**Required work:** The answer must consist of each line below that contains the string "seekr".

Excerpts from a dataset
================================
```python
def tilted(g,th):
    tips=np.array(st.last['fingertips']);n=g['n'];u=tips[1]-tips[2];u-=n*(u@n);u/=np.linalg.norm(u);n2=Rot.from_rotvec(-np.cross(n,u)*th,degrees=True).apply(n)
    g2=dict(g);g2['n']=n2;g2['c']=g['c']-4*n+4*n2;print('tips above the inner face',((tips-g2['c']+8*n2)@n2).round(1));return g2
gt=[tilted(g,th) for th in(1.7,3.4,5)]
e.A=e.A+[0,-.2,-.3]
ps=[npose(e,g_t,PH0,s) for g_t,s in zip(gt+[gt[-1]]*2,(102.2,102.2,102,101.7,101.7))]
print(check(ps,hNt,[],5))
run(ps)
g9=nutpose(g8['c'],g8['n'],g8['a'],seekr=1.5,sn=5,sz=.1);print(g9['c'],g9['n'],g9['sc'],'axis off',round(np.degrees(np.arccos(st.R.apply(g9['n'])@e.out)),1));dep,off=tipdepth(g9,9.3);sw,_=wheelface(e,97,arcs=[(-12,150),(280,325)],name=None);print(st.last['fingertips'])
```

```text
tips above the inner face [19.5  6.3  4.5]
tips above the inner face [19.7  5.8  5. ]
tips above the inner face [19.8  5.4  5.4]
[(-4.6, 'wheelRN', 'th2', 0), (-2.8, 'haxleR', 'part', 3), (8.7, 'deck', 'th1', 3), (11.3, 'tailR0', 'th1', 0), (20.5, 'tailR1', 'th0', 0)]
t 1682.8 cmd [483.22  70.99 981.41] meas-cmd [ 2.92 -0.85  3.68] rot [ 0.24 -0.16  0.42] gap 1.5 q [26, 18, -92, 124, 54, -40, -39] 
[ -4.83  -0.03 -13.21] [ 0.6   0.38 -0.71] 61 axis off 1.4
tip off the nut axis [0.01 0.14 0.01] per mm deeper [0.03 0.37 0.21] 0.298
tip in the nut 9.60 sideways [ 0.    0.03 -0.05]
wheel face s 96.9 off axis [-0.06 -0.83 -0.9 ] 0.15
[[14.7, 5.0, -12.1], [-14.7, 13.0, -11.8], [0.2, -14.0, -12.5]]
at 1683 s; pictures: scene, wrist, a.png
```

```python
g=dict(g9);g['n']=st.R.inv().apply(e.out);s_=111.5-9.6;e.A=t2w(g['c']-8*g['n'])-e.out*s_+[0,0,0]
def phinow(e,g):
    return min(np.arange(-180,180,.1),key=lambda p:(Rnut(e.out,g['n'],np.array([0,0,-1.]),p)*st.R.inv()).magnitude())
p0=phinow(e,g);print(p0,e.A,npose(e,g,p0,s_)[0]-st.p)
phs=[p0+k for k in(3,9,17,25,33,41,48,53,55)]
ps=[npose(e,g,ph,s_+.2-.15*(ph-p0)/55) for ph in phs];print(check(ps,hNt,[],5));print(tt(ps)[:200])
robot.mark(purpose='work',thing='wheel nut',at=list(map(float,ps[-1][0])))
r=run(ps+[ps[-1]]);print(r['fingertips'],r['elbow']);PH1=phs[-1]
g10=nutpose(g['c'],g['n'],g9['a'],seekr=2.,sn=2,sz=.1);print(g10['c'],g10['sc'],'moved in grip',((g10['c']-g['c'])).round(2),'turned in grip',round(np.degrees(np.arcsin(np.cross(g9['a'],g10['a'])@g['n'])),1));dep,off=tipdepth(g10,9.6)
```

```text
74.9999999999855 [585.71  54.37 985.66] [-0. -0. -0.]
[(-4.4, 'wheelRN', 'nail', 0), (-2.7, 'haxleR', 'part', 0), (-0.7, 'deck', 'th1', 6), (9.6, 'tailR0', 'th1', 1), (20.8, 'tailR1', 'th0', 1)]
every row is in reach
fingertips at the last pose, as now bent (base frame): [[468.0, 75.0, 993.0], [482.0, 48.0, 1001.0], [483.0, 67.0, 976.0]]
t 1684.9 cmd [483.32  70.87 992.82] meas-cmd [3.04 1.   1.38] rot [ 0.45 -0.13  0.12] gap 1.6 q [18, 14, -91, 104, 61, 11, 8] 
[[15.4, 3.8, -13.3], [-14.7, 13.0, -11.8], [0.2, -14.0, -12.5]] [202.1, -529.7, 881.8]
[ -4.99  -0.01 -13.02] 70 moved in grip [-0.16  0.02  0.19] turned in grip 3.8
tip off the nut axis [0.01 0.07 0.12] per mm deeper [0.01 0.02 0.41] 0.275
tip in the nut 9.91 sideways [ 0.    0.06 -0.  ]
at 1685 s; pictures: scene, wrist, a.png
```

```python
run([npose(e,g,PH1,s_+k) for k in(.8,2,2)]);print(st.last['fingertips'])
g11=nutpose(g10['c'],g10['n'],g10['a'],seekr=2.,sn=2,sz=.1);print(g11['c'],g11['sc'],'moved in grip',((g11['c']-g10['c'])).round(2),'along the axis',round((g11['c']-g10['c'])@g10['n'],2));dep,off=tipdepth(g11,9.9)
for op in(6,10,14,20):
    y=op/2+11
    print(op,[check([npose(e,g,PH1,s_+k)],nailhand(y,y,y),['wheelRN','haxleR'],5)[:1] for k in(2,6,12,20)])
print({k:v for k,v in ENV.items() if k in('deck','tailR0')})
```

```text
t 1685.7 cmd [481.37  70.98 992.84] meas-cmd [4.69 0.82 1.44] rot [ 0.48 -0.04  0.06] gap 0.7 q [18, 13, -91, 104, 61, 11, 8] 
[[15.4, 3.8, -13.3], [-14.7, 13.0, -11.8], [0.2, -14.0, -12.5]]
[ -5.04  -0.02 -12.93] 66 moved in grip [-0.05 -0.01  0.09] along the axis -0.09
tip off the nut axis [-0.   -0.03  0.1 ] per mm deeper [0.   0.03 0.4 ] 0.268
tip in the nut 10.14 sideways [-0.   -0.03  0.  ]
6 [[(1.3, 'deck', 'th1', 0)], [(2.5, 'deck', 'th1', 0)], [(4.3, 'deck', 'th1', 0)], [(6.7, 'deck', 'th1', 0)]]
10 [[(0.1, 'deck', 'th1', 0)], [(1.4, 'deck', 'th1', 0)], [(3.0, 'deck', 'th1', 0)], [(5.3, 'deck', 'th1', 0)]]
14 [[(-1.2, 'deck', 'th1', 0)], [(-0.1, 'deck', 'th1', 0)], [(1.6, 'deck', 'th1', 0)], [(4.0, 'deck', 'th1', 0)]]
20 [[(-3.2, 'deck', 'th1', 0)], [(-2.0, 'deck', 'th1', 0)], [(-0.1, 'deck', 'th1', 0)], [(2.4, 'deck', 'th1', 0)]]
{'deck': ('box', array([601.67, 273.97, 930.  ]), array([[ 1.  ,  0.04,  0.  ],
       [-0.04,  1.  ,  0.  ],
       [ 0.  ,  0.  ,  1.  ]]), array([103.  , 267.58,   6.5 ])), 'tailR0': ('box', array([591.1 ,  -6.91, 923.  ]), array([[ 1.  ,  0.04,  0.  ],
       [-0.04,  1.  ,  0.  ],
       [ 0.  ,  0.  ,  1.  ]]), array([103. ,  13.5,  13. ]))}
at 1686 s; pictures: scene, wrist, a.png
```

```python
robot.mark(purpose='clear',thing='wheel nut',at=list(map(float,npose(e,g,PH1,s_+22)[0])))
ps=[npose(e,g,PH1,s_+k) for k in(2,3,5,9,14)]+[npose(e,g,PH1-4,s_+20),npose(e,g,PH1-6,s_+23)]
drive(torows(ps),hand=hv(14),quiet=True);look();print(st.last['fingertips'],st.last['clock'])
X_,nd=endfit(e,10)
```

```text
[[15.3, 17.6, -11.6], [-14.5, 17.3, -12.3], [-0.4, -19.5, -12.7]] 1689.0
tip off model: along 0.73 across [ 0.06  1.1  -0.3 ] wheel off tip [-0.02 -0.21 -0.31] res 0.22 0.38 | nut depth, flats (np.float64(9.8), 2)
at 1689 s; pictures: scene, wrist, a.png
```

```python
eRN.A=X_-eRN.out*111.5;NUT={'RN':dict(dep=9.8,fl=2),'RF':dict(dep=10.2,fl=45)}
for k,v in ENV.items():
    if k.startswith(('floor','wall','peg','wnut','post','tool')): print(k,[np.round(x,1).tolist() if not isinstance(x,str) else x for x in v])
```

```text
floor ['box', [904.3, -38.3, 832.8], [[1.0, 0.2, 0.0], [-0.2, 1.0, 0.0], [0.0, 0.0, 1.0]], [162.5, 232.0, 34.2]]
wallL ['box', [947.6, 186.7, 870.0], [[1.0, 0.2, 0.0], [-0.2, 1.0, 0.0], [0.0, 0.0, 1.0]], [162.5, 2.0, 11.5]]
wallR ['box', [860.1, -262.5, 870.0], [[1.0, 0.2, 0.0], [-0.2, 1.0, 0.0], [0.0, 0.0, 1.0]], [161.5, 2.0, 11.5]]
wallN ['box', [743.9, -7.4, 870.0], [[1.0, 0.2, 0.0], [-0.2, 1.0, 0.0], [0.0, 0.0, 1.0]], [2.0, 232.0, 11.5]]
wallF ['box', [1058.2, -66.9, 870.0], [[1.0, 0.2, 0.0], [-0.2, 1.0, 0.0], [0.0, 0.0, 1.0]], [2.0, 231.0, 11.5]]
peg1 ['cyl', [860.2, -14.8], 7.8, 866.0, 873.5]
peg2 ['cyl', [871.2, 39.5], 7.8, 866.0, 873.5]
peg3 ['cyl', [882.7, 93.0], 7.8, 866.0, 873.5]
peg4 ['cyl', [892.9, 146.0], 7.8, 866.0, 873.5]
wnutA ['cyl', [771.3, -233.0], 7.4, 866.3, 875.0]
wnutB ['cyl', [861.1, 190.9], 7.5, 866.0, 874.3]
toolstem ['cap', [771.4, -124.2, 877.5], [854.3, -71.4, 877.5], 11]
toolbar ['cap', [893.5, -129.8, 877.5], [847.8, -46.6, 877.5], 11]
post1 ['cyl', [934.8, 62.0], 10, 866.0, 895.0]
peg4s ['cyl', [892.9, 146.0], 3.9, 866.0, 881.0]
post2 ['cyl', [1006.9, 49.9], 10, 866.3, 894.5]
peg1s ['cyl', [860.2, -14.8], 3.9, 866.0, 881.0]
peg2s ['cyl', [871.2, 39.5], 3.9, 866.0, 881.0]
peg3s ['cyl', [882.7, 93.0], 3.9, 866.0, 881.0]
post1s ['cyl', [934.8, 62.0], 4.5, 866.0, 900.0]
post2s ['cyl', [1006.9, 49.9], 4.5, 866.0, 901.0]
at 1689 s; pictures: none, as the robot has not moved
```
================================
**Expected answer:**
g9=nutpose(g8['c'],g8['n'],g8['a'],seekr=1.5,sn=5,sz=.1);print(g9['c'],g9['n'],g9['sc'],'axis off',round(np.degrees(np.arccos(st.R.apply(g9['n'])@e.out)),1));dep,off=tipdepth(g9,9.3);sw,_=wheelface(e,97,arcs=[(-12,150),(280,325)],name=None);print(st.last['fingertips'])
g10=nutpose(g['c'],g['n'],g9['a'],seekr=2.,sn=2,sz=.1);print(g10['c'],g10['sc'],'moved in grip',((g10['c']-g['c'])).round(2),'turned in grip',round(np.degrees(np.arcsin(np.cross(g9['a'],g10['a'])@g['n'])),1));dep,off=tipdepth(g10,9.6)
g11=nutpose(g10['c'],g10['n'],g10['a'],seekr=2.,sn=2,sz=.1);print(g11['c'],g11['sc'],'moved in grip',((g11['c']-g10['c'])).round(2),'along the axis',round((g11['c']-g10['c'])@g10['n'],2));dep,off=tipdepth(g11,9.9)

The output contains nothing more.